La période est propice aux prophéties en tous genres, qui prédisent tantôt un mur des faillites, tantôt un redécollage spontané. Mieux vaut renoncer à la boule de cristal et se préparer à toute éventualité. C’est l’esprit qui a guidé la mise en place de cette procédure accélérée, et plus largement tout le plan d’accompagnement à la sortie de crise, fondé sur une prévention au plus près des entreprises. Nous aurions été encore mieux armés sans la suppression du commissaire aux comptes dans les PME, édictée en 2019 par la loi Pacte, à contre-courant des normes internationales qui partout renforcent la protection financière des entreprises. Pour des économies de bout de chandelle, le pays s’est privé d’un filet de sécurité et d’un émetteur d’alerte qui auraient été fort utiles aujourd’hui.

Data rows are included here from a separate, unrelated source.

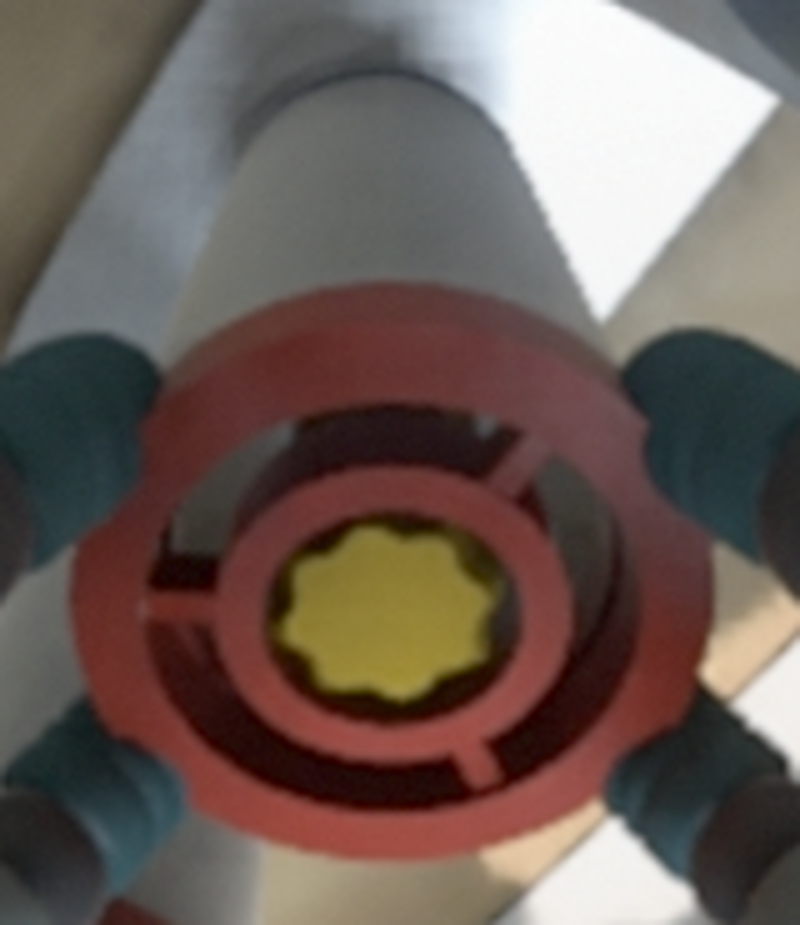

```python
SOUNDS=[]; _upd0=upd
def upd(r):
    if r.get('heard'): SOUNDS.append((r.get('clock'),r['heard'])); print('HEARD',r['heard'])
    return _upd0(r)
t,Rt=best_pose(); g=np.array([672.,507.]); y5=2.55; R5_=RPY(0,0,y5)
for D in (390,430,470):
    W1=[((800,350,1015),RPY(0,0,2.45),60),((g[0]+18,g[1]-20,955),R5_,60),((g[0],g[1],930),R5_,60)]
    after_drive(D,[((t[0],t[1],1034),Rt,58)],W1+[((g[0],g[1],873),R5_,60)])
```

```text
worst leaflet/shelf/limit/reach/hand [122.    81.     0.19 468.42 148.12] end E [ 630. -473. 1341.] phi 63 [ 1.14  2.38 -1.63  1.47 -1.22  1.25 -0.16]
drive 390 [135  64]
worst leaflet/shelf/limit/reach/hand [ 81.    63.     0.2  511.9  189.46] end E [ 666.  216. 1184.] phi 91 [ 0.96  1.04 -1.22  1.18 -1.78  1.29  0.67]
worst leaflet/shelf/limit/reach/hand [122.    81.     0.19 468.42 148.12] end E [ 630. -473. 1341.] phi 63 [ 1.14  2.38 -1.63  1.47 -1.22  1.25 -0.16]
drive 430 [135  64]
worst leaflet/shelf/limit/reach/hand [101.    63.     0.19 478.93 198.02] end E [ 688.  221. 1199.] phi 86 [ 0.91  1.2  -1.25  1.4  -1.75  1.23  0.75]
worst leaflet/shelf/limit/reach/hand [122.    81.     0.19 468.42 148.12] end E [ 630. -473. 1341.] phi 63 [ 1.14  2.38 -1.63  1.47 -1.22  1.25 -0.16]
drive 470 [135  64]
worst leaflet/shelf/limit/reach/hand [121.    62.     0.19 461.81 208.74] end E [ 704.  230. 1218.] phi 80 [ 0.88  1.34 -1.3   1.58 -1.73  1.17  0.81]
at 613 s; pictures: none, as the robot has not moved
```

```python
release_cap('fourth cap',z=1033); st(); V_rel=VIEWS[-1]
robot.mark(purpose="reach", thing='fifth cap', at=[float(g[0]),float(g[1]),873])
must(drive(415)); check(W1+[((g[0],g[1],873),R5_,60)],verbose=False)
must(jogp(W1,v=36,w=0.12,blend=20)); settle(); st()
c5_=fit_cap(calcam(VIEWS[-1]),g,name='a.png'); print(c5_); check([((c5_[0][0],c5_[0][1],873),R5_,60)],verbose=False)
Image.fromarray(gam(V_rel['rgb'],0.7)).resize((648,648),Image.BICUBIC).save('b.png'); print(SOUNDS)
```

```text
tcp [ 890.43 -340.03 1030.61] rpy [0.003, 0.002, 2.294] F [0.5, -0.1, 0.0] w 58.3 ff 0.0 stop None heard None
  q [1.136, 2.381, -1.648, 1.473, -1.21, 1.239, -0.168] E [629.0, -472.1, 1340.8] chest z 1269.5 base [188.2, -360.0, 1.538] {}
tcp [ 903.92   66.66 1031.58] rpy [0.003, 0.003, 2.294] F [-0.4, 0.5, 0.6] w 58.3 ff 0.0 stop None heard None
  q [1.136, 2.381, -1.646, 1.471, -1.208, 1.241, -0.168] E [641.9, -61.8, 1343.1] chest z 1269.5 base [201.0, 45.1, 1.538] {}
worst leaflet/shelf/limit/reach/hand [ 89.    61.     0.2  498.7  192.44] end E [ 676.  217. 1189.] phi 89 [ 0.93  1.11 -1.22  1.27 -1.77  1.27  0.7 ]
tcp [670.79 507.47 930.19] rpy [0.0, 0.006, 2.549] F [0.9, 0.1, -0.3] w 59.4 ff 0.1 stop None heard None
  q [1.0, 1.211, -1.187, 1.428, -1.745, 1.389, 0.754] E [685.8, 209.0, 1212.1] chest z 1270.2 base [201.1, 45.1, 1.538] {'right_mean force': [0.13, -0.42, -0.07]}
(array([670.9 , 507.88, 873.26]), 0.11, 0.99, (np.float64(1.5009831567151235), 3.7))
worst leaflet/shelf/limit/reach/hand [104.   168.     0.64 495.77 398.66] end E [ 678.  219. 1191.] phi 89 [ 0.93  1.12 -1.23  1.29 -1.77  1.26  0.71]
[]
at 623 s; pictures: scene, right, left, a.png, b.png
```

Vous avez été commissaire général aux investissements d’avenir : quel regard portez-vous sur les plans de relance initiés depuis le début de la pandémie ?

Le monde moderne a déjà connu de graves crises, provoquées par la spéculation financière – 1929, 2008 – ou par le surinvestissement – en 2000, par exemple. Rien de comparable cependant avec cette catastrophe sanitaire. Dans une situation totalement inédite, sans aucune référence, la politique de relance a assuré l’essentiel en ouvrant largement les vannes de l’argent public pour éviter à tout prix les défaillances en cascade, un chômage massif et l’arrêt total de l’économie. L’Union européenne a également répondu présent en parvenant, malgré des lenteurs et des tensions, à un plan de relance de 750 milliards d’euros. Au-delà des sauvetages et des renflouements, indispensables à court terme, c’est sur le temps long que se jugera la qualité des plans de relance, dans leur capacité à faire émerger une économie durable et décarbonée. À titre de comparaison, les investissements d’avenir dans l’Université Paris-Saclay, engagés en 2010, portent leurs fruits aujourd’hui, avec pour effet une ascension fulgurante dans les classements internationaux.

À son échelle, la Cavec contribue à la relance de l’économie française en investissant dans des secteurs d’avenir – santé, biotech, énergies renouvelables… – dans des fonds verts et responsables. Quel est votre avis sur ces placements ?

Pour un organisme de retraite, la problématique des placements est toujours la quête du meilleur équilibre entre sécurité maximale – puisqu’il s’agit de la pension de ses adhérents – et rendement consistant. Dans cette équation, les fonds verts, à condition qu’ils ne relèvent pas du green washing, de même que les secteurs fléchés comme prioritaires dans les plans de relance, forment sans doute des placements sûrs et performants. Et quand je regarde les chiffres de la Cavec – des réserves multipliées par 11 en 30 ans, un rendement qui bat le CAC 40 sur la dernière décennie – je me dis que les gestionnaires de notre Caisse n’ont pas nécessairement besoin de mon avis en la matière !

(1) Entreprises de moins de 20 salariés, avec un passif inférieur à 3 millions d’euros, qui n’éprouvaient pas de difficulté particulière avant la crise sanitaire.